TERRAFORMING MARS: An Investigation into the Feasibility of Transforming the Red Planet to Support a Biosphere

B. Kanda. (2021), JBIS, 74, pp.156-160

Refcode: 2021.74.156

Abstract:

“I think a future where we are a space-faring civilization and out there among the stars is infinitely more exciting and inspiring than one where we are not.” – Elon Musk. With a finite time period of habitability left on Earth before our home’s inevitable destruction, seeking alternative hosts for biology is of great importance for sustaining the existence of life and consciousness in our universe. Investigating and comparing the various proposed methods of terraforming Mars, this paper explores the prospect of transforming the terrestrial planet to support aerobic life, using current resources and technology.
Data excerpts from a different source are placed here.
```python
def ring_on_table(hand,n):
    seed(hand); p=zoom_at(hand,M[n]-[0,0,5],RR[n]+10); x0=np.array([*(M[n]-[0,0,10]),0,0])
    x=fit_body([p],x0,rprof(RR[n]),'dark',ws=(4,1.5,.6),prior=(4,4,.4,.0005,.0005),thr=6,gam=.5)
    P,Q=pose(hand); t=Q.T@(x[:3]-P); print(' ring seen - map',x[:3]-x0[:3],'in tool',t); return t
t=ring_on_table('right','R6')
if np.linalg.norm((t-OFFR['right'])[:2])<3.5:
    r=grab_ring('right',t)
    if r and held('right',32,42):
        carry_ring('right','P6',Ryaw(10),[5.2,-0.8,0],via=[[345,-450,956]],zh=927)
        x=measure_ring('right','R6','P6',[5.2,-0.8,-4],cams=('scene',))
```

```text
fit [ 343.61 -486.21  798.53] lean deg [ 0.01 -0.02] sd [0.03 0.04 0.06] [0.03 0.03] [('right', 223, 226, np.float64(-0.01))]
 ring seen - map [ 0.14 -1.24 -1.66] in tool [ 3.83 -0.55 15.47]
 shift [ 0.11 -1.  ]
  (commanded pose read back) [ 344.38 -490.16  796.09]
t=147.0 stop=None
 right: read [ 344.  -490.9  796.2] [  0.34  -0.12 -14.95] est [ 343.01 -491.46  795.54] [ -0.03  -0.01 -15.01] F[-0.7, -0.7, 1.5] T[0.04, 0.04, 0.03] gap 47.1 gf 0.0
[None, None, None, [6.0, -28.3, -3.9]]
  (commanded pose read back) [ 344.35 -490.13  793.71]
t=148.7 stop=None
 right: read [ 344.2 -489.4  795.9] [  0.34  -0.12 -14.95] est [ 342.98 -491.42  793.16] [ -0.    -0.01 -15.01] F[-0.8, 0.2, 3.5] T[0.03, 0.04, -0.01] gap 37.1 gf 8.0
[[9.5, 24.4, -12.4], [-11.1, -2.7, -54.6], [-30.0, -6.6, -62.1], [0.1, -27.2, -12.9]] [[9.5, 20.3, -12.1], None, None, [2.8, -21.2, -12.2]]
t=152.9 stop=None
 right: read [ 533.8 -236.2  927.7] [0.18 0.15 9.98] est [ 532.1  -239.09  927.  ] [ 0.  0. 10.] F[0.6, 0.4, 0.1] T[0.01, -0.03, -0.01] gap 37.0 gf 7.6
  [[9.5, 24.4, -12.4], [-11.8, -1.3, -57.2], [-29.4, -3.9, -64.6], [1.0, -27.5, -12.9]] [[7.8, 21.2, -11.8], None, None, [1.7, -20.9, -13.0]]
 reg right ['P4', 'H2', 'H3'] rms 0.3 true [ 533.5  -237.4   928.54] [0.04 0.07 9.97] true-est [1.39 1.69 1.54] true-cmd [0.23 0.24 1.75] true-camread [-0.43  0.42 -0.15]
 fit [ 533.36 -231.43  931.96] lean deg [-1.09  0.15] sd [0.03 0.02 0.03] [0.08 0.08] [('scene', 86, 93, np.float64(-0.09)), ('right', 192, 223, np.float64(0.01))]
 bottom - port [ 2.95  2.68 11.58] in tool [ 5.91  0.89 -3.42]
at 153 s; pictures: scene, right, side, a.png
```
Potential mechanisms for forming a biosphere are discussed, with reference to their feasibility with our current launch and payload capabilities, including constructing large space-based mirrors, re-directing ammonia-abundant asteroids to the planet, releasing greenhouse gases artificially and reducing the reflectivity of the polar caps to trigger sublimation of frozen carbon dioxide. These techniques revolve around successful triggering of a runaway greenhouse effect, warming the planet sufficiently such that the frozen carbon dioxide and water ice within the polar caps begin to sublime and liquify. The carbon dioxide released would further contribute to the warming of the planet, triggering sublimation of additional carbon dioxide and generating a self-sustaining evaporation of the polar ice stores, thickening the atmosphere. This investigation concludes that generating artificial greenhouse gases, through sending small greenhouse gas factories to the Martian surface, is the most cost-effective and least resource-intensive method; strong greenhouse gases can be produced using materials already present in the Martian regolith and much of the technology required to achieve such a feat has already been demonstrated. However, this approach relies heavily on sufficient nitrogen already existing in the Martian soil and realistic means of releasing it on a mass scale. More on-site research is required to assess whether the quantity of nitrogen stored in the regolith is sufficient to form an atmosphere, potentially signifying the requirement of additional sources of nitrogen, such as ammonia-abundant asteroids.